President Obama's Council on Jobs and Competitiveness has some promising job-growth ideas, including ways to speed up projects in energy and infrastructure.
But the 27-member council -- made up mostly of corporate executives, along with a handful of investors, labor leaders and academics -- has indulged in outrageous special pleading with its assault on Sarbanes-Oxley, the antifraud law passed in 2002 in response to Enron, WorldCom and the dot-com bust.
Along with several sensible proposals, a recently issued report says that "nearly all" council members want Congress to end important accounting and auditing safeguards in Sarbanes-Oxley, claiming they make it unduly difficult for companies to raise money from investors, impeding their ability to grow and hire.
Watering down Sarbanes-Oxley has long been a goal of corporate America, despite studies by the Securities and Exchange Commission showing that the law has reduced errors and fraud, and that changes to the law have made it easier for companies to comply.
As for the supposed barriers to investment, history is rife with companies that cooked their books to lure investors and created jobs in the short run, before imploding and causing mass joblessness.
Anything-goes markets are great for investors who get out before the jig is up, or who get bailed out when their bets go bad. They are a raw deal for everyone else.
Specifically, the report calls for compliance with Sarbanes-Oxley to be made voluntary for public companies worth less than $1 billion.

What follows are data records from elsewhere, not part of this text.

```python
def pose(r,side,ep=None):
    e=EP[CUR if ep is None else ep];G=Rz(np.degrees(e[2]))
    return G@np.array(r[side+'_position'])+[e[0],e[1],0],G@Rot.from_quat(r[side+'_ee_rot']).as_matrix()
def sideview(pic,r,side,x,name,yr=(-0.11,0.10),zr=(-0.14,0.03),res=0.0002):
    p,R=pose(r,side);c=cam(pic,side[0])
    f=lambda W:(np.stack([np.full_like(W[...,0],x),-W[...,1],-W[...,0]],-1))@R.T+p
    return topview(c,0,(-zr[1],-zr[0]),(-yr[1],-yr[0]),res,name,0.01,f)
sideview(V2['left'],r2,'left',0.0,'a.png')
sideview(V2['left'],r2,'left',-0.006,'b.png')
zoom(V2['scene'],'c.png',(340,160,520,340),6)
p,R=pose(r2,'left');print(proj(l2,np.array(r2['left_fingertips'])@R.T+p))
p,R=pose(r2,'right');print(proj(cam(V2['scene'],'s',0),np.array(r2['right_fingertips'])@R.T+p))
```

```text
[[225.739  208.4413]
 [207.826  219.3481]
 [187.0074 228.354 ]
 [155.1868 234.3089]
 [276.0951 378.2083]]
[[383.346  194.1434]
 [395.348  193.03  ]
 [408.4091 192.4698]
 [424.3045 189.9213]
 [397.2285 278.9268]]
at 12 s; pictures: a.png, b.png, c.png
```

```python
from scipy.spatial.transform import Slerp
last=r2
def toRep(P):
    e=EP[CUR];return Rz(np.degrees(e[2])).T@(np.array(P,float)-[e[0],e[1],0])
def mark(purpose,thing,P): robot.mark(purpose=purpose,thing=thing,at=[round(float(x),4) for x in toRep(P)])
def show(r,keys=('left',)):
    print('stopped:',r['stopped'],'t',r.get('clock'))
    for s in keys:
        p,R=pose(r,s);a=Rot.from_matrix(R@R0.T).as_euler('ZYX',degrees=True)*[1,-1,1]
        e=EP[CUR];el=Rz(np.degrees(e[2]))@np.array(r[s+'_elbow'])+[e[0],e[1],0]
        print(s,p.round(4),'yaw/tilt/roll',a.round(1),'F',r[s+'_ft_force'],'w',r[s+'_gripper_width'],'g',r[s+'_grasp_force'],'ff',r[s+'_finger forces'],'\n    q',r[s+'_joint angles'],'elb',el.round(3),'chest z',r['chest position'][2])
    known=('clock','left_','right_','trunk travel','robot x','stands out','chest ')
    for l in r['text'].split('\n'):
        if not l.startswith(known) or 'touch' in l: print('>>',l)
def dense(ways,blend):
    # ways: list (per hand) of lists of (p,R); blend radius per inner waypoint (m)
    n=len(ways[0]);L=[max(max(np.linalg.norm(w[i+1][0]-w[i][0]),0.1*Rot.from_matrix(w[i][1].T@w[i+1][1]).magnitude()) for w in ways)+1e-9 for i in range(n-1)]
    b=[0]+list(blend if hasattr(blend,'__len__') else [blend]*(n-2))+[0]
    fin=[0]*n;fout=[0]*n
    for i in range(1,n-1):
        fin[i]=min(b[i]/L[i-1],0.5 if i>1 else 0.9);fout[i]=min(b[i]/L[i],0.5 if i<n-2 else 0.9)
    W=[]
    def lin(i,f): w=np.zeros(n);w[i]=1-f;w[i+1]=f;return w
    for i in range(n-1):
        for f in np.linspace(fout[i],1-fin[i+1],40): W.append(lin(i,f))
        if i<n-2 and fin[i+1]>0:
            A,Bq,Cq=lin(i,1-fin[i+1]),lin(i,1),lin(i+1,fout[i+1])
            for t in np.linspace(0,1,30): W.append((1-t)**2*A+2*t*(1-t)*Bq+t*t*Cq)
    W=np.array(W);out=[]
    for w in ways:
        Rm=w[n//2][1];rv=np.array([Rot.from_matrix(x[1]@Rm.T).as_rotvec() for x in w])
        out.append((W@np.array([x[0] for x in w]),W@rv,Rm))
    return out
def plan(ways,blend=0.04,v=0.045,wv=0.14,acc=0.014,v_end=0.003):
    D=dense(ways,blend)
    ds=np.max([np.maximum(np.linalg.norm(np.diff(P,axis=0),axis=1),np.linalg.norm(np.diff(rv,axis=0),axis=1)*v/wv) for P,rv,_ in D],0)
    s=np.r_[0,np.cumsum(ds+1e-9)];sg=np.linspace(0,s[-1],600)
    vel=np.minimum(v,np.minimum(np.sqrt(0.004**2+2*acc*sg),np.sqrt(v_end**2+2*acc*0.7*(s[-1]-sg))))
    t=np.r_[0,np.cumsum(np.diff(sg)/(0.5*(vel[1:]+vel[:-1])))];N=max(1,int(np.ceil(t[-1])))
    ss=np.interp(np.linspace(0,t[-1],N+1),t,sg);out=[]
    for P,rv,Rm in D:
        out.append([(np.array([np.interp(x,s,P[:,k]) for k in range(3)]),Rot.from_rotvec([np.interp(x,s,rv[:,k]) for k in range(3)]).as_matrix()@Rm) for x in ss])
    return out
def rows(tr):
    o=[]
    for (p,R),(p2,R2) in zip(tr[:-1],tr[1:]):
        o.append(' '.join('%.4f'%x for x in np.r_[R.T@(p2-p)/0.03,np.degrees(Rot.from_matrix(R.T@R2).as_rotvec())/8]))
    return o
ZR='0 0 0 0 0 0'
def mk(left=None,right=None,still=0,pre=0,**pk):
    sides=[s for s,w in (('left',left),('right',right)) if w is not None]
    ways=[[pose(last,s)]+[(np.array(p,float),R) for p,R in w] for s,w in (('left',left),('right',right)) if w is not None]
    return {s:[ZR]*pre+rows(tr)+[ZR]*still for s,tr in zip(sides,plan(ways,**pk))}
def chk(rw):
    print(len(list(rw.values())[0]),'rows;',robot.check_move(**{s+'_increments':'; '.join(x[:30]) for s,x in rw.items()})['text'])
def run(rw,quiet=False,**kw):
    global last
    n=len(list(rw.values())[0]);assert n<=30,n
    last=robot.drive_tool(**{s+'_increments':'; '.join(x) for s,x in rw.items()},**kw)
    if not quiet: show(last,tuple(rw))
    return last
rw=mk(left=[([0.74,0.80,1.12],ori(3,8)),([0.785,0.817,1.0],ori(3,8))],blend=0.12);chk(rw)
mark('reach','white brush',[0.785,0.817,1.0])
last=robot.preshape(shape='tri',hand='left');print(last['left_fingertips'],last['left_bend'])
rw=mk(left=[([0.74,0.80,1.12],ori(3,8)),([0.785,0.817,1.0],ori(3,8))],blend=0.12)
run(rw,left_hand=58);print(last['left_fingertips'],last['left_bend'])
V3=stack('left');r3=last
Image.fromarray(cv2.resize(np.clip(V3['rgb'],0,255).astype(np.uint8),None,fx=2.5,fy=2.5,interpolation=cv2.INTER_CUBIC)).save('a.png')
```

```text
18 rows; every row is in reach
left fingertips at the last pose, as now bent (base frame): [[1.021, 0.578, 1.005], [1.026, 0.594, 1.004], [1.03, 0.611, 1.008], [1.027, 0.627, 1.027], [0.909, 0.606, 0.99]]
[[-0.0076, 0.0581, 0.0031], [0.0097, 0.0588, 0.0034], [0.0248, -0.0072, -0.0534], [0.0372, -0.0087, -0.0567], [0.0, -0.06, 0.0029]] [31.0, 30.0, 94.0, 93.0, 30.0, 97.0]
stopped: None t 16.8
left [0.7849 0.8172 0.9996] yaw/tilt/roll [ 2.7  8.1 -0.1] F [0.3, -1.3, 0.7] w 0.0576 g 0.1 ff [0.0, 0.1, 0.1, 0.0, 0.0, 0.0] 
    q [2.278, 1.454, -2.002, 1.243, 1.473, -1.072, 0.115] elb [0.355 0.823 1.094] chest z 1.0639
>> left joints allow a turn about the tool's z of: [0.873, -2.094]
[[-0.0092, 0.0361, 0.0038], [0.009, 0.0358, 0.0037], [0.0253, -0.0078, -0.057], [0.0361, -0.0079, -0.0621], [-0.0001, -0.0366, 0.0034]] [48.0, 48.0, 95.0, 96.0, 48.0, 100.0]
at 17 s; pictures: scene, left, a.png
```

That would relieve some 6,000 companies -- or 75 percent of all publicly traded companies -- from various requirements, including the rule that corporate boards have independent audit committees, that corporate executives attest to the accuracy of the company's financial statements, and that bonuses based on fraudulent statements be subject to clawback.
The report says that, at a minimum, companies below the billion-dollar threshold should be allowed to opt out of a rule requiring independent auditors to confirm the effectiveness of a firm's antifraud controls.
Or, it says, Congress could exempt new companies from Sarbanes-Oxley for five years after they go public.
It justifies its proposal in part by blaming Sarbanes-Oxley for a drop in initial public offerings among companies "smaller than $50 million." That is absurd.
The law's requirement for an independent auditor has never been enforced for companies worth less than $75 million.
The council has done itself and President Obama a disservice, misusing a public forum to advance proposals that would benefit the few at the expense of the many.